Intrigado, Aloísio foi procurar quem poderia decifrar o que estava se passando. Contou a história toda ao professor Paulo César Stringheta que, doutor em ciências dos alimentos, ainda hoje chefia o Departamento de Corantes Naturais e Bioativos da Universidade Federal de Viçosa (UFV). Para ele, afinal, o urucuzeiro (Bixa orellana) não era novidade — se bem que aquele efeito cicatrizante, sim.
Originário da América tropical, provavelmente da região do Peru, esse arbusto que nasce em quase todo o Brasil tem um fruto que mais lembra um ouriço vermelho. Dentro dele, escondem-se dezenas de sementes rubras, das quais se extrai um pigmento forte, usado pelos índios para pintar o corpo.
O mesmo pigmento frequenta as cozinhas brasileiras — é o famoso colorau. E é também o corante natural mais utilizado pela indústria de alimentos em todo o planeta, emprestando um tom alaranjado a iogurtes, massas, salgadinhos… "Mas a ação cicatrizante não tem a ver com o pigmento isolado, feito a partir da película que reveste as sementes", explica o professor Stringheta. "Ela vem de umas 100 substâncias guardadas no interior de cada uma delas."

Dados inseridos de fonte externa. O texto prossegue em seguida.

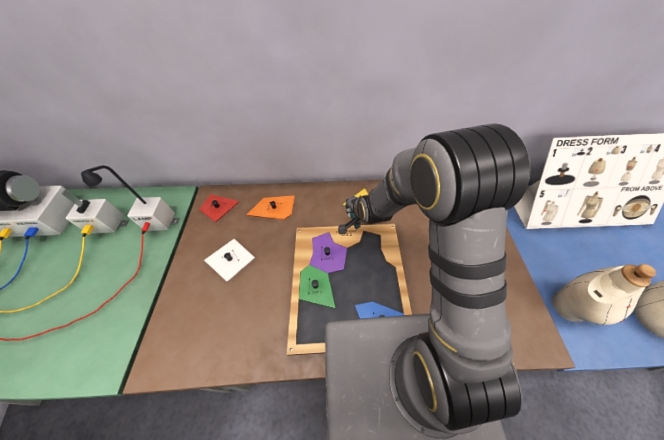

Segundo Stringheta, o extrato reúne compostos fenólicos, terpenos e mais uma série de bioativos que agem em sinergia na pele machucada: juntos, afastam micróbios que contaminariam os ferimentos. Aliviam a dor, como já foi mencionado. Diminuem à beça a inflamação local. E eis a chave para o sucesso: promovem uma vascularização onde o extrato é aplicado, dando as condições para que a própria circulação leve ao local lesionado as substâncias encarregadas de reparar os tecidos.

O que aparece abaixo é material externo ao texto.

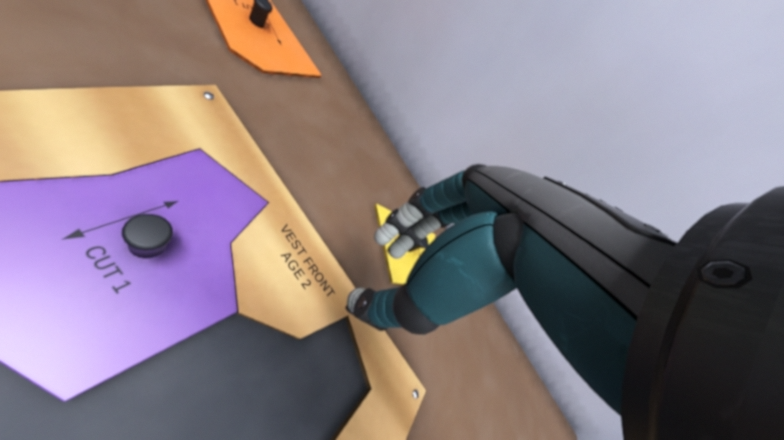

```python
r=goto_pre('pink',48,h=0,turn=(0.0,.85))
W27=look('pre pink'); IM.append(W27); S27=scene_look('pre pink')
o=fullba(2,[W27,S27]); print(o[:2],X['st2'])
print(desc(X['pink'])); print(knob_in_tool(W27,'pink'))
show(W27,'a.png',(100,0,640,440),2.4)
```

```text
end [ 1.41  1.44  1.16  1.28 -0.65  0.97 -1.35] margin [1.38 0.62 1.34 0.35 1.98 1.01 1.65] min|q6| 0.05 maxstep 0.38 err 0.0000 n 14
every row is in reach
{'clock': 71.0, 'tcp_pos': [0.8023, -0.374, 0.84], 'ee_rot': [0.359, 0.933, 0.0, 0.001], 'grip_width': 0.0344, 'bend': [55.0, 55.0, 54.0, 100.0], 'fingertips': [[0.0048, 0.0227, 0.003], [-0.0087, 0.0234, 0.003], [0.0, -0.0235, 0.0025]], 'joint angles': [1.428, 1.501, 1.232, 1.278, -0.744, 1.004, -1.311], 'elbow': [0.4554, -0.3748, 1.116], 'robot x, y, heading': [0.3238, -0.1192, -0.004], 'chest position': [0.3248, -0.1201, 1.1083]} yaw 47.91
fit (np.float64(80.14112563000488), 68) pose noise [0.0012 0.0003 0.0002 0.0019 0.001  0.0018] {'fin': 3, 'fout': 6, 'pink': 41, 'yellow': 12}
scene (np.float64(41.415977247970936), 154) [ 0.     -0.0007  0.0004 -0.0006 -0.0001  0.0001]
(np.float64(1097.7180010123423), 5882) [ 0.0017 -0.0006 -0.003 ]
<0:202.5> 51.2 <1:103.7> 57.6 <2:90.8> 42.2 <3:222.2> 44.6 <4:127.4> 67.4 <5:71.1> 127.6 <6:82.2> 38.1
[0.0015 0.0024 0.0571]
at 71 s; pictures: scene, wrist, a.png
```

"Outros cicatrizantes também são ótimos anti-inflamatórios. Só que, além de oferecerem os efeitos adversos dos corticoides, presentes em muitos deles, não estimulam a circulação na área machucada, como faz o extrato de urucum", diz o pesquisador. Para ele, isso explicaria por que, nas experiências realizadas na UFV, comparando a pomada de urucum com duas formulações cicatrizantes bastante prescritas pelos médicos para escaras, por exemplo, quem usou a primeira se livrou das feridas de vez, enquanto elas voltaram com relativa frequência em quem aplicou os outros cremes.
Não dá para dizer se a responsabilidade pelos bons efeitos sentidos na pele vem das substâncias predominantes no extrato ou de algumas outras, encontradas em quantidades ínfimas. O segredo é extrair do urucum todos os seus componentes, sem deixar nada para trás. Para isso é preciso uma paciência mineira. São vinte dias cravados. Se pular um passo para acelerar o processo, o extrato perderá a eficácia.
A tecnologia brasileira, patenteada em 2010 — depois de o extrato ser testado em animais e em pacientes —, não usa nem sequer um solvente. É urucum puro, puro… E a pomada é 100% natural, feita só com esse extrato e vaselina.
Stringheta e Aloísio Reis, hoje formado em engenharia de produção, se tornaram sócios do Laboratório Profitus, que só surgiu porque a própria UFV tem uma incubadora de empresas de base tecnológica que é exemplar. Mesmo assim, por falta de recursos, a pomada continuou na gaveta por um tempão. Quando muito, era distribuída de graça a quem a procurava, produzida pelos dois sócios por conta própria. Pois, na cidade de Viçosa, o poder cicatrizante do urucum fez a fama. Só há dois anos, com a chegada dos primeiros investidores, o produto pousou em algumas cidades brasileiras. Mas agora, finalmente, a pomada de urucum sai de Minas para ganhar espaço nas caixinhas de primeiros socorros desse mundão.